The Ambulance Union also backs the police campaign. Not surprising when their paramedics are called in to clean up one drunken brawl after another.

``(They’re) Run off their feet,’’ according to Mr Leavers.

While there is speculation about introduction of a national 2am closing time for nightclubs, the Queensland Government will bide its time until it receives the Law, Safety and Justice Committee report.

Damning alcohol statistics seldom are far from the federal news lists with Senator Steve Fielding reporting this week that more than 3000 Australians have died each year for a decade with alcohol-related conditions. The Herald-Sun in Melbourne noted yesterday that alcohol-related hospital attendances are rising by 30 per cent.

The Bligh Government crack-down on assaults with liquor glasses is backed by statistics of up to 55 incidents at 41 Queensland premises over 12 months.

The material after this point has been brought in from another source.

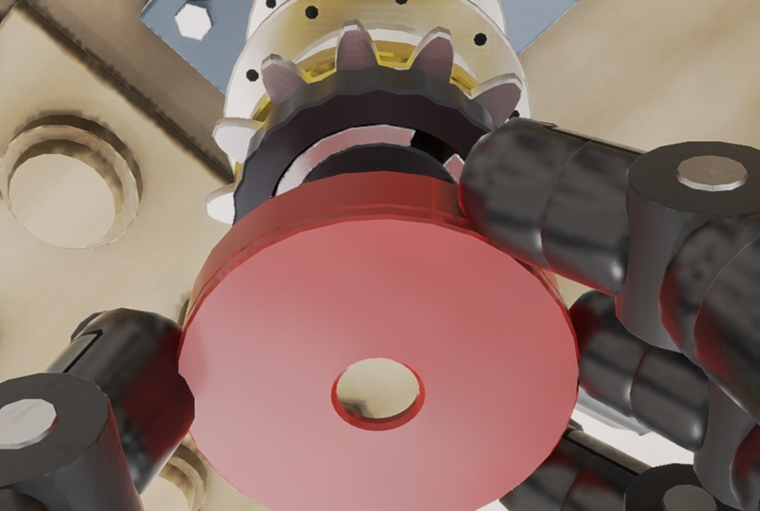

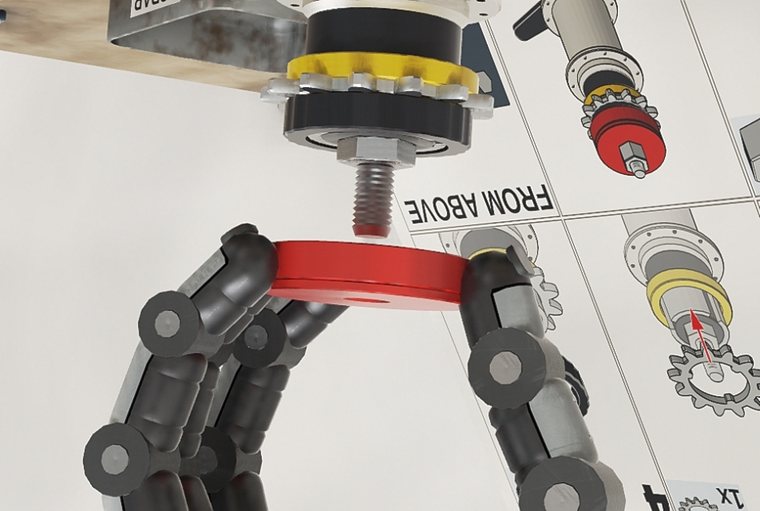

Even sales of champagne and wine by the bottle look set to be swept up in the glass ban at up to 74 `high-risk’ Queensland venues from December 1. This includes eight prominent Gold Coast venues.

In other moves, a linked ID scanner network across Queensland’s major entertainment precincts such as Surfers Paradise and the Valley will be investigated. The system speeds up the automatic exclusion of troublemakers.

All the above would tend to suggest that the year 2007’s 17-point plan from former premier Peter Beattie to reduce grog violence went flat.

On average 16,000 Australians are locked up for drunkenness every year.

We cannot blame it all on schoolies or Peter Beattie. For instance, bars at Flemington racecourse on Melbourne Cup day will be licensed to open at 6am.